Low cost area limits
- Single Family – $ 356,362 (up from $ 331,760 in 2020)
- Duplex – $ 456,275 (up from $ 424,800 in 2020)
- Triplex – $ 551,500 (up from $ 513,450 in 2020)
- Four units (Quadplex) – $ 685,400 (up from $ 638,100 in 2020)
High cost area limits
- Single Family – $ 822,375 (up from $ 765,600 in 2020)
- Duplex – $ 1,053,000 (up from $ 980,325 in 2020)
- Triplex – $ 1,272,750 (up from $ 1,184,925 in 2020)
- Four units (Quadplex) – $ 1,581,750 (up from $ 1,472,550 in 2020)
HOW TO FIND THE BEST MORTGAGE RATES AND THE FASTEST CLOSES
How to qualify for an FHA loan
To qualify for the FHA mortgage loan product, borrowers must have:
- Minimum credit score of 500
- At least 3.5% of the purchase price of the home for an initial payment. Those with credit below 580 will need at least 10%.
- An initial maximum debt-to-income ratio of 31% and a debt-to-income ratio of 43% or less for all debts.
There are also stipulations on the type of property you can purchase with an FHA loan.
- Must do an FHA assessment and home inspection
- The home loan should only be used for the main residence
- No houses were bought in the last 90 days and then resold (no turnaround!)
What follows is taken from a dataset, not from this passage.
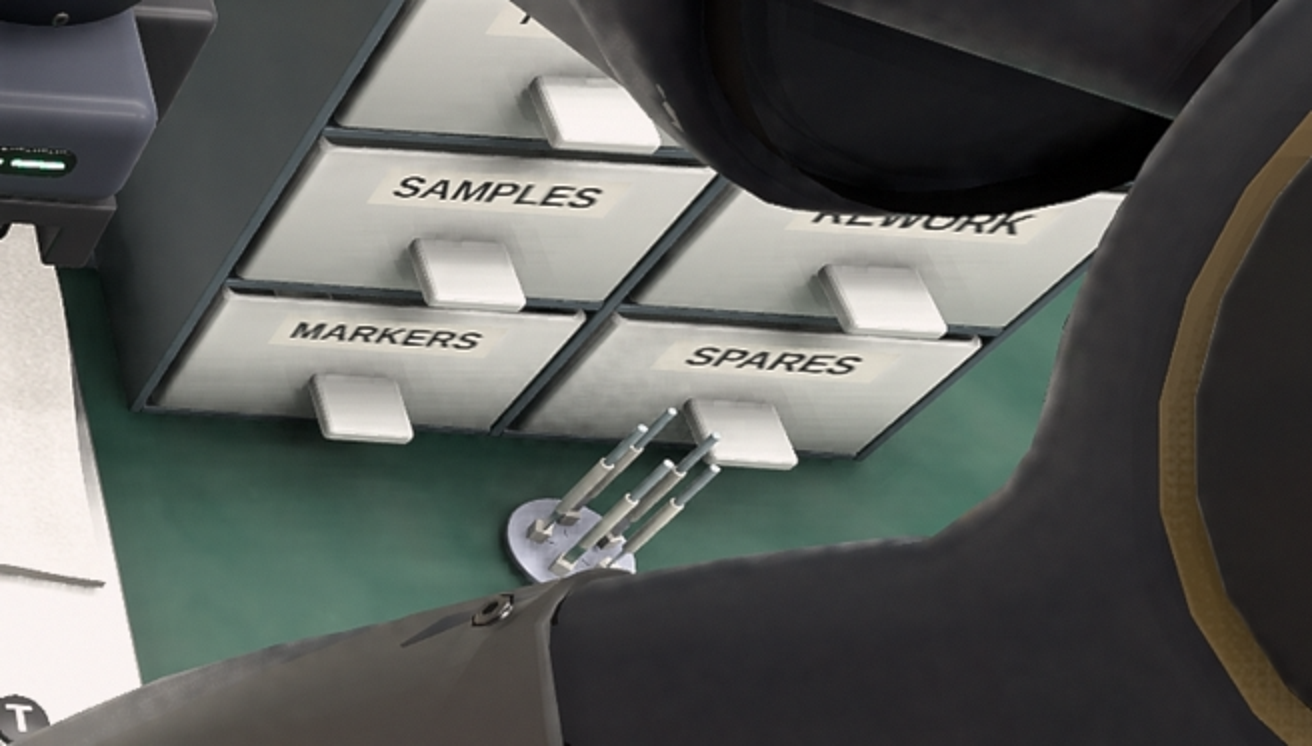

To see how much your monthly mortgage payment could be, use an online purchase calculator to see the difference in interest rates, advances and mortgage terms. You can also use Credible’s free online tools to see what rates you should qualify for.
HOW WOULD YOU BENEFIT FROM ADJUSTABLE RATE MORTGAGE
Other mortgage options
If an FHA loan does not meet your needs, there are other mortgage options available.
- Conventional loans: Conventional loans are the most common type of mortgage loan; they are loans not guaranteed by the government, but by a traditional lender.
- Interest-only loans: As it seems, in the case of interest-only mortgages, borrowers pay only the interest on the loan for a certain period and make no contribution to the balance of the principal loan.
- Loans at adjustable rates: Adjustable rate mortgages have rates that fluctuate with the markets and adjust periodically over time.
- Jumbo Loans: This is a loan above the “compliant loan” limit ($ 548,250 in 2021). This often requires a score of 700 credits or more.
- VA Loans: Another type of loan guaranteed by the government these are offered only to veterans of the armed forces.
Analysts predict that the housing and refinancing boom will continue until 2021. Now, with higher loan limits, buying a home is more accessible to buyers ready to start their real estate adventure. Before purchasing, first check mortgage rates and receive pre-approval from an online mortgage broker like Credible.